Évaluer distinctement les préjudices temporaire et définitif dans une échelle de 1 à 7 ;
20. [Préjudice sexuel]
Indiquer s’il existe ou s’il existera un préjudice sexuel (perte ou diminution de la libido, impuissance ou frigidité, perte de fertilité) ;
21. [Préjudice d’établissement]
Dire si la victime subit une perte d’espoir ou de chance de normalement réaliser un projet de vie familiale ;
22. [Préjudice d’agrément]
Indiquer, notamment au vu des justificatifs produits, si la victime est empêchée en tout ou partie de se livrer à des activités spécifiques de sport ou de loisir ;
23. [Préjudices permanents exceptionnels]
Dire si la victime subit des préjudices permanents exceptionnels correspondant à des préjudices atypiques directement liés aux handicaps permanents ;
Dire si l’état de la victime est susceptible de modifications en aggravation.
Établir un état récapitulatif de l’ensemble des postes énumérés dans la mission.
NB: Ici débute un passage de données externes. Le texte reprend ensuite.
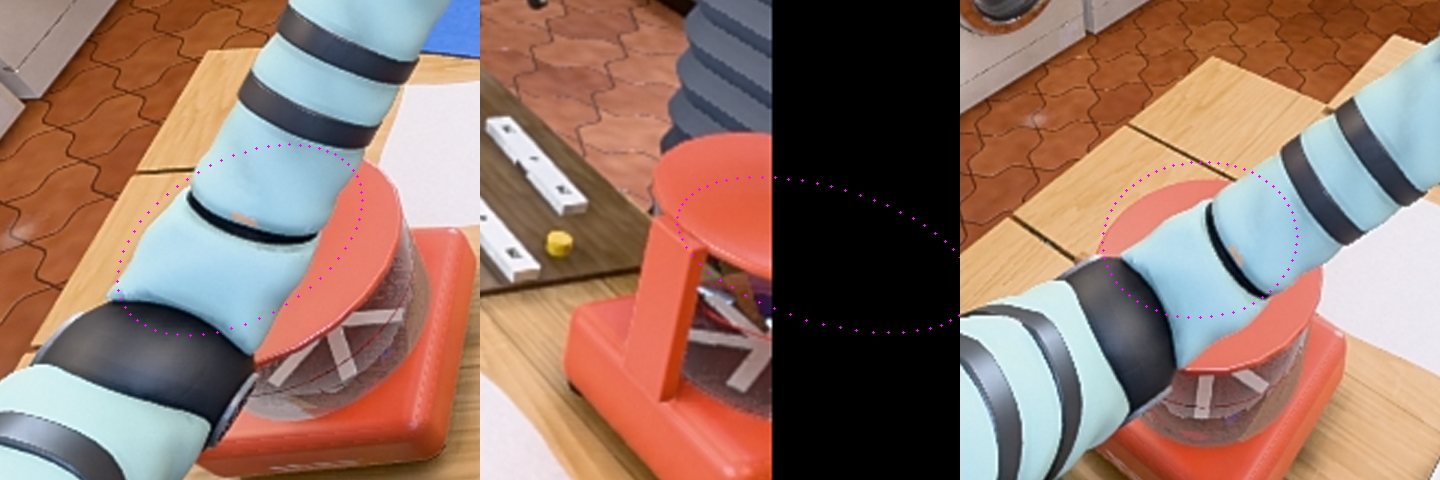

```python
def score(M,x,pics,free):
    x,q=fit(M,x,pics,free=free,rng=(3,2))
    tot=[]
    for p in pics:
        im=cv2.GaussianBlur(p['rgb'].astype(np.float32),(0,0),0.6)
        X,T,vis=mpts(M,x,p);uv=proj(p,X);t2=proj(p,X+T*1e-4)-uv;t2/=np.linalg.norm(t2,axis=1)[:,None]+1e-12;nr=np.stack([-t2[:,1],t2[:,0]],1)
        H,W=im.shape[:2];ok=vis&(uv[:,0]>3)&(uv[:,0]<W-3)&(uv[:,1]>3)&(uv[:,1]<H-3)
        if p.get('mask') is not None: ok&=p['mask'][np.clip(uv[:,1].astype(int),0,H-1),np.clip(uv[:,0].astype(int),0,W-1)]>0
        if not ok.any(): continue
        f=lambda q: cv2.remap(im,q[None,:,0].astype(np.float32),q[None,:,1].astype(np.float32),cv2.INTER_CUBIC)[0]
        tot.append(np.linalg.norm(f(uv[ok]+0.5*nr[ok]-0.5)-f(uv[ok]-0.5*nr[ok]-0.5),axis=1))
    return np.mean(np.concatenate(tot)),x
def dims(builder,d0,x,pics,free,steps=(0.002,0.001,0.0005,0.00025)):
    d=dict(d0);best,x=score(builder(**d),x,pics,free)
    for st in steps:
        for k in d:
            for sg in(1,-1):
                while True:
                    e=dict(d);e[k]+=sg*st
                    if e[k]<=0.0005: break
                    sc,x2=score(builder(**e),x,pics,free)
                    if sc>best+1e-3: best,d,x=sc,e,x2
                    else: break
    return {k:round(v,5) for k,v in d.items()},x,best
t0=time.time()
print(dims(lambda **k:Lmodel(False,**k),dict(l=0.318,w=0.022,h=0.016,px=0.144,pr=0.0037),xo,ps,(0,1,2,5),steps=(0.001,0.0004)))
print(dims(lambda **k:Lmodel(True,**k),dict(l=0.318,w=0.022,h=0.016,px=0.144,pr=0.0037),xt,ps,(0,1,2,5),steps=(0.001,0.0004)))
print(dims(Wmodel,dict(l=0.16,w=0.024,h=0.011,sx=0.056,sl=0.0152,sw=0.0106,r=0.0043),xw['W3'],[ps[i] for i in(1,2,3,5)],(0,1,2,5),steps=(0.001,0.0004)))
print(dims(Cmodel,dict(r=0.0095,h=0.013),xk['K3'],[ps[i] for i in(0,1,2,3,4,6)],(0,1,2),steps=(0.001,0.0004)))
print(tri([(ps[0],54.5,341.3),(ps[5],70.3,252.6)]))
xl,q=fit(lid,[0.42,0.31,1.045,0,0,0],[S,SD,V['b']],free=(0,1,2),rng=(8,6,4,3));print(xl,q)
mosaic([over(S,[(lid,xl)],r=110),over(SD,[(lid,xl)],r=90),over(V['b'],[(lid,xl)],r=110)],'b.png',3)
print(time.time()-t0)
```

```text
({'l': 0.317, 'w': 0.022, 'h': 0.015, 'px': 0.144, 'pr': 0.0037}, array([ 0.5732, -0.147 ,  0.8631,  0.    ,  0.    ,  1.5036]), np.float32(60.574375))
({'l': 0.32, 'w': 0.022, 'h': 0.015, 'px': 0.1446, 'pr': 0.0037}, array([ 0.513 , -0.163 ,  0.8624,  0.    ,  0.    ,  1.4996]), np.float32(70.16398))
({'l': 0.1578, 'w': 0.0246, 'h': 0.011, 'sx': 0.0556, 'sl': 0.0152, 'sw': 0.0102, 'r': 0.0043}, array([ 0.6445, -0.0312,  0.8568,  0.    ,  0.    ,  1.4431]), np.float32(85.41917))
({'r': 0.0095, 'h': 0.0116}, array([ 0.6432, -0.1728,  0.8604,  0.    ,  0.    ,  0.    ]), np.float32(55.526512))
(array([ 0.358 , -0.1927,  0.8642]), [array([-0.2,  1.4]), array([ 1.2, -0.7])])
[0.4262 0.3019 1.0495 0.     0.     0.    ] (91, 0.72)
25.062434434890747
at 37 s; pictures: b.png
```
DIT que l’expert accomplit sa mission conformément aux dispositions des articles 273 à 283, 748-1 du code de procédure civile, qu’il peut entendre toute personne, qu’il a la faculté de s’adjoindre tout spécialiste de son choix dans une spécialité différente de la sienne, à charge de joindre leur avis au rapport, dit que si le sapiteur n’a pas pu réaliser ses opérations de manière contradictoire, son avis doit être immédiatement communiqué aux parties par l’expert,
DÉSIGNE le magistrat chargé du contrôle des expertises pour surveiller le déroulement de la mesure,
DIT que l’expert doit communiquer un pré rapport aux parties en leur impartissant un délai raisonnable, au moins quatre semaines, pour la production de leurs dires écrits auxquels il doit répondre dans son rapport définitif, qu’il doit déposer au service des expertises EN VERSION PAPIER avant le 8 août 2026 en un original, après en avoir adressé un exemplaire à chacune des parties en cause,
FIXE l’avance des frais d’expertise à valoir sur le montant des honoraires de l’expert à la somme de 800 euros qui doit être consignée par SA Pacifica avant le 22 février 2026 à la régie d’avances et de recettes du tribunal judiciaire de SAINT-ETIENNE,
RAPPELLE qu’en application de l’article 271 du code de procédure civile à défaut de consignation dans le délai prescrit, la désignation de l’expert est caduque, sauf prolongation de délai ou relevé de caducité décidé par le juge chargé du contrôle des expertises,
DIT que les parties doivent communiquer sans délai les pièces réclamées par l’expert,
DIT qu’en cas de défaillance des parties, le juge chargé du contrôle de l’expertise peut être saisi en vue de la fixation d’une astreinte,
DIT que lors de la première réunion, l’expert dresse un programme de ses investigations, fixe un calendrier précis de ses opérations et évalue d’une manière aussi détaillée que possible le montant prévisible de ses honoraires et de ses débours,
DIT qu’à l’issue de cette réunion, l’expert fait connaître au juge chargé du contrôle de l’expertise la somme globale qui lui parait nécessaire pour garantir en totalité le recouvrement de ses honoraires et sollicite le cas échéant, le versement d’une provision complémentaire,
INVITE les parties à procéder aux mises en cause nécessaires dans les deux mois de la saisine de l’expert ou, si la nécessité s’en révèle ultérieurement, dès que l’expert a donné son accord.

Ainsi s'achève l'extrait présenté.